Marcos Olivatto, prefeito de Macatuba, destaca que a ideia é se reunir com o Comitê Municipal de Combate à Covid-19 para alinhar as decisões. “Macatuba, apesar dos casos positivos estarem aumentando todos os dias, até a data de hoje (ontem), estávamos sem casos graves, sem internações. É muito difícil restringir ainda mais o funcionamento dos estabelecimentos, precisamos manter a economia e o sustento das famílias. Vamos lutar e fazer o que estiver dentro do nosso alcance e da lei, para conseguirmos o melhor para nossa cidade”, frisa.
Procurado, o prefeito de Areiópolis, Antonio Marcos Dos Santos, não retornou o contato feito pela reportagem do Jornal O ECO.
LOCKDOWN X FASE VERMELHA
Logo após o anúncio do governador João Doria, houve um entendimento errado de parte da população de que a Região Administrativa de Bauru estaria entrando em lockdown. No entanto, São Paulo está sob regras de distanciamento social, que é um dos caminhos apontados pelo Plano São Paulo na retomada da economia. Apesar das restrições, o cidadão tem o direito de sair de sua casa sem prestar qualquer tipo de esclarecimento às autoridades.
Já o lockdown impõe regras mais rígidas. Nele, os cidadãos só podem ir às ruas por motivos de emergência, como, por exemplo, para comprar alimentos ou remédios, ou ir ao hospital. A fiscalização é ainda mais rígida e o cidadão precisa justificar às autoridades o porquê de sua saída de casa. O trânsito pela região também é parcialmente ou totalmente suspenso. Em alguns casos, rodoviárias, estações de trem e aeroportos são fechados e só é permitido ultrapassar a fronteira por motivo de emergência ou a trabalho.
Acilpa é pega de surpresa com decisão
Procurado, o presidente da Acilpa (Associação Comercial e Industrial de Lençóis Paulista), José Antonio Silva, o Neno, confessa que foi pego de surpresa com a decisão do Governo do Estado de São Paulo de rebaixar a Região Administrativa de Bauru à fase 1 do Plano São Paulo. “O nosso comércio passa por momentos muito difíceis e estávamos imaginando que iríamos progredir para a fase amarela do Plano São Paulo, mas, infelizmente, regredimos”, diz Neno, que reforça que a Acilpa não tem poder para decretar a abertura ou fechamento do comércio. “Podemos apenas intermediar a relação entre o empresariado e a administração municipal e é isso que estamos fazendo desde o começo da pandemia”, explica.

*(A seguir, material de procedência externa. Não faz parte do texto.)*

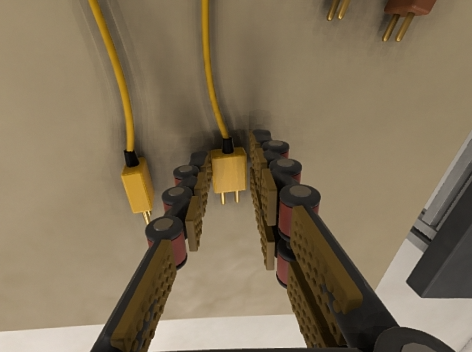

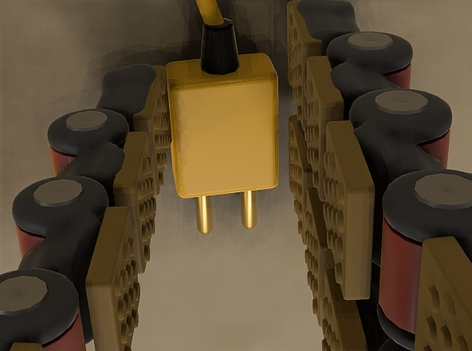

O presidente da Acilpa orienta os empresários a seguirem as determinações do Poder Público e lembra que a Associação dispõe da plataforma de vendas compreemlencois.com.br. “Temos realizado diversas ações e colocado a consultoria jurídica e todos os departamentos da entidade à disposição dos associados para ajudar nesse momento de crise”, finaliza.